SBC Medical Group Announces Commencement of Tender Offer for Shares of Waqoo, Inc.
SBC Medical Group Holdings Incorporated (Nasdaq: SBC) (“SBC Medical” or the “Company”), a global provider of comprehensive consulting and management services to the medical corporations and their clinics, today announced that on November 13, 2025, SBC Medical Group Co., Ltd. (the “Tender Offeror”) has resolved to acquire shares of common stock of Waqoo, Inc. (Securities Code: 4937, listed on the Tokyo Stock Exchange Growth Market; the “Target Company”) through a tender offer (the “Tender Offer”) pursuant to the Financial Instruments and Exchange Act of Japan (Act No. 25 of 1948, as amended; the “FIEA”), as described below.
The Tender Offeror is a Japanese subsidiary ultimately owned by SBC Medical Group Holdings Incorporated (“SBCHD”), a U.S. corporation listed on NASDAQ and engaged in management support services for medical clinics both domestically and internationally. As of today, the Tender Offeror holds 353,600 shares of the Target Company’s common stock (ownership ratio: 9.49%).

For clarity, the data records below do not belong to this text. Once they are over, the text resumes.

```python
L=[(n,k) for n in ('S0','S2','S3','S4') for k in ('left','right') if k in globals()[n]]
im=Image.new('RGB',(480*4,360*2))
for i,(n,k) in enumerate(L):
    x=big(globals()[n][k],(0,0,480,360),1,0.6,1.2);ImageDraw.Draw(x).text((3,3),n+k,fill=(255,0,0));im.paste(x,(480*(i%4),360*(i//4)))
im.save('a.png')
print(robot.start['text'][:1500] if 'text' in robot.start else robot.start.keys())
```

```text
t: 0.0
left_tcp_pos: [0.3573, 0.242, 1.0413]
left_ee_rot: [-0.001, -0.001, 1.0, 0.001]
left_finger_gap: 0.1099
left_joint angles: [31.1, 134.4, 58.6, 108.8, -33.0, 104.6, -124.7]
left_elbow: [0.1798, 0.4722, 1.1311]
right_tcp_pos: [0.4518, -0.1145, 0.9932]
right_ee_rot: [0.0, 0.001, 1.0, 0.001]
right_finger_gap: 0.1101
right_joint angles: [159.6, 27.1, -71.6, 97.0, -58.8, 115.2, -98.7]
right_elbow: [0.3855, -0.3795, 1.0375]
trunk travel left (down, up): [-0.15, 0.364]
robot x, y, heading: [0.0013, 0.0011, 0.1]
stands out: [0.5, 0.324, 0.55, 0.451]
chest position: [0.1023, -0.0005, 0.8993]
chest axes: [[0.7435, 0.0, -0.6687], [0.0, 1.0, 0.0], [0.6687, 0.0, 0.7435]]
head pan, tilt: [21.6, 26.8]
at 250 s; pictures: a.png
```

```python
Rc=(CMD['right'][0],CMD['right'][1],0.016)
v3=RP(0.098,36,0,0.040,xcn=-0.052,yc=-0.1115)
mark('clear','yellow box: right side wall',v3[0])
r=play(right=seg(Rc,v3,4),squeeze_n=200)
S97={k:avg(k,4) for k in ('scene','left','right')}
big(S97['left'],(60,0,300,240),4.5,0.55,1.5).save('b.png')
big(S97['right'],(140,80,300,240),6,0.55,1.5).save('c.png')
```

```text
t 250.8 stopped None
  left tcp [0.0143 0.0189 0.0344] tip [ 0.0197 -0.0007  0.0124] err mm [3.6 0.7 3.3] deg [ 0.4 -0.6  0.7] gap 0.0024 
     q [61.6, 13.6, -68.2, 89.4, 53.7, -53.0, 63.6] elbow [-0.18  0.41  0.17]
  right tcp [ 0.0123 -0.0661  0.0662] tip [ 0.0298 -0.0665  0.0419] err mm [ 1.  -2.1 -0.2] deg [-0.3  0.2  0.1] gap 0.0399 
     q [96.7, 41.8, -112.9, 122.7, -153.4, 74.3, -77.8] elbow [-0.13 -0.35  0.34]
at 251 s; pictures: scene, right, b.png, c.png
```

SBCHD itself does not directly hold any shares of the Target Company; however, Yoshiyuki Aikawa, Chairman and CEO of SBCHD and a Director of the Tender Offeror (the “Selling Shareholder”), is the largest shareholder of the Target Company, holding 989,802 shares (ownership ratio: 26.58%). Therefore, the Selling Shareholder is deemed a “closely related person” and a “person acting in concert” with the Tender Offeror, and accordingly, the Tender Offeror is categorized as an “other affiliated company” of the Target Company under the applicable Japanese accounting regulations.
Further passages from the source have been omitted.